Thursday, December 13, 2007

Skip “Unnecessary” Finesse?
Think Long and Hard First
by Jim Kaplan

You’re playing a suit contract, when your left-hand opponent leads a low card in a side (non-trump) suit. Here’s your holding:

DUMMY
A Q x x

YOU
x

So you don’t take the finesse, right?

Not so fast. Let’s give you all the hands as they lay at the Northampton Bridge Club on December 4, with South dealing and no one vulnerable:

NORTH
S 7 6 5 4
H K 7
D A Q 6 5
C 8 4 2

WEST EAST
S A 9 3 S Q J 10 8
H J 9 2 H 10 8
D K J 8 3 D 10 7 4 2
C 9 6 3 C A 10 7

SOUTH
S K 2
H A Q 6 5 4 3
D 9
C K Q J 5

The bidding proceeded as follows:

South West North East
1H Pass 1S Pass
2C Pass 2NT Pass
3H All Pass

Opening lead: diamond 3

We should have been in 4H. If I had rebid 3H instead of 2C, partner would have raised to 4H. I still had a chance after partner’s 2NT (a slight overbid), but I blew it by bidding 3H instead of 4H. In the future, I’ll tell partner that any continuation over 2NT is forcing. Even if I had simply rebid 2H, as some would, game was reachable by a 1H-1S-2H-3H-4H auction. Oh, well, there was still time to blow the play, too.

So we’re back to the original question: should I have finessed on the opening lead? I didn’t. After winning the diamond ace, I drew trump and led the club king. East won and led the spade queen through my king for a quick two tricks. When clubs broke 3-3, I was lucky to make 10 tricks for +170. The other scores: three went down one for -50, three scored +170, five scored +420 and one got a top +450.

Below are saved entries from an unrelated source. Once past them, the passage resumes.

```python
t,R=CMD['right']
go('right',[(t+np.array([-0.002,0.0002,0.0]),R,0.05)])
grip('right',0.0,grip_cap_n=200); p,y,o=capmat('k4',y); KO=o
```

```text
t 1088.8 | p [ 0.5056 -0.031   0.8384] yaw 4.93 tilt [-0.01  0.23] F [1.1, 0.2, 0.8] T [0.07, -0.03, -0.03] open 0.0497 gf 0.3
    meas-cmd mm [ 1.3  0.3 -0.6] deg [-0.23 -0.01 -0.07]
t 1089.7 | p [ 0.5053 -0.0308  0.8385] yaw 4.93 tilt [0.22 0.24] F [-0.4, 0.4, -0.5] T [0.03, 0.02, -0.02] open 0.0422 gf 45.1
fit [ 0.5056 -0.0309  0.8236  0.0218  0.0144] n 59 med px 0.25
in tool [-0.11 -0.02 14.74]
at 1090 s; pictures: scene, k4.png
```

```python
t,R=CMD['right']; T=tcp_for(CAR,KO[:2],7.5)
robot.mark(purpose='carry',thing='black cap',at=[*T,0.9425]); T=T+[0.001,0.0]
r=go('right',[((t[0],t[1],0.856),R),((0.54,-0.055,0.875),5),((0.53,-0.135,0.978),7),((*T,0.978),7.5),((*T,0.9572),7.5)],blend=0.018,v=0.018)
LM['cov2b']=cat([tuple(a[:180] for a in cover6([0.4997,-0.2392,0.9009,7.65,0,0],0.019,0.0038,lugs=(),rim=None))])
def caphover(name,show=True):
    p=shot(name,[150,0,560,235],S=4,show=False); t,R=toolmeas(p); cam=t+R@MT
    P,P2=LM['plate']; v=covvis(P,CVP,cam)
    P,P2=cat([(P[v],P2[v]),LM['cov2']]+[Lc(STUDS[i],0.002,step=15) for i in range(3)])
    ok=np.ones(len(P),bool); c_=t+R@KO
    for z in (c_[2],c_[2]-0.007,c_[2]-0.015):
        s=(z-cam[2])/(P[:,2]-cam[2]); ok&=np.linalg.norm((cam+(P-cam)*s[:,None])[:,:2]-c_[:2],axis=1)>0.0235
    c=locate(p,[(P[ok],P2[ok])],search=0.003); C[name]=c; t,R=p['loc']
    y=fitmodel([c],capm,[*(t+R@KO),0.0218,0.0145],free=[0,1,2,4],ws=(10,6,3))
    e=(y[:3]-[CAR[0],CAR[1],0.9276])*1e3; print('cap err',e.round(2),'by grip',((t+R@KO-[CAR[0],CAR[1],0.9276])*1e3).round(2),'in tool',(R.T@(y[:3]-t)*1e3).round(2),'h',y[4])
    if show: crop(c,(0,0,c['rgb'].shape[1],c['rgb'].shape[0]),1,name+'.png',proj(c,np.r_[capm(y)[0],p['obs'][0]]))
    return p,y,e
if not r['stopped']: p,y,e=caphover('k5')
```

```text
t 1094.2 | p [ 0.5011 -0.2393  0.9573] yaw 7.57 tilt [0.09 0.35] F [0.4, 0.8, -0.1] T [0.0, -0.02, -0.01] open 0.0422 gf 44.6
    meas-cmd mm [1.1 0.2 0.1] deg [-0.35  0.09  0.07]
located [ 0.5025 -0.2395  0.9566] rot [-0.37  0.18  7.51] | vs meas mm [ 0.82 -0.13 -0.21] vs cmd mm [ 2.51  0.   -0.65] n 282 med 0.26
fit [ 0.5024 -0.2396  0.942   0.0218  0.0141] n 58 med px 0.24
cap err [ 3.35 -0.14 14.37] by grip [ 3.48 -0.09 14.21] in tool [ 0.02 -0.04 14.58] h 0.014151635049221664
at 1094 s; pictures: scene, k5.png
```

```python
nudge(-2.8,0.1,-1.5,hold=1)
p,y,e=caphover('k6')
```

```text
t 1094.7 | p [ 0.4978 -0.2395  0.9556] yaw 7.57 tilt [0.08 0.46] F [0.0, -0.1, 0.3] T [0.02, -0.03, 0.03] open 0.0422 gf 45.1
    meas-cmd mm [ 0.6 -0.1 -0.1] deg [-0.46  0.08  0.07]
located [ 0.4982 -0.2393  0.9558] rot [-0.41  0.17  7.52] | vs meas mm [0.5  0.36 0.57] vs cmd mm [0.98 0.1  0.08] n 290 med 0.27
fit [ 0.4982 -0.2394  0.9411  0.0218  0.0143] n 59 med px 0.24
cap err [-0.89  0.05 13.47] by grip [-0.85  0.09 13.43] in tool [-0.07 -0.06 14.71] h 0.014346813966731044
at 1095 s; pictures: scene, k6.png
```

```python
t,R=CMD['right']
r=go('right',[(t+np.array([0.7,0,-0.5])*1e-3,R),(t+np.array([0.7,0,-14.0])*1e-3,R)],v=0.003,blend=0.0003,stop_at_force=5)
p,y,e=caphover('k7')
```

There was a reasonable chance that West led away from the diamond king, since a low card usually promises an honor. If I had finessed the diamond queen on the opening lead, I could have thrown a spade loser on the diamond ace and made five for a tied top in a game contract and seven matchpoints instead of the 4.50 I got in my underbid. Granted, there was some risk. If East held the diamond king, he’d have won the first trick, led the spade queen for two more tricks and eventually won the club king, giving me an abysmal +140 or setting me in 4H.

But how likely was that? Both the diamond king and the spade ace had to be inconveniently placed, costing me two finesses. That’s only a 25 percent chance.

So the next time you think about passing up an “unnecessary” finesse, think twice.

P.S.: There’s another reason to finesse on the opening lead. Think ahead. If clubs don’t break 3-3 — and there’s only a 36 percent chance they will — you’ll have two losers in the suit. Therefore, if you go up with the diamond ace, you should lead toward the spade king right away and hope East has the ace. Not a very appetizing prospect.

1 comment:

Liz Castro said...

In case you're curious, like I was, about who made the 450... it was Sally Gauthier and Susan Rudd in Board 8 :)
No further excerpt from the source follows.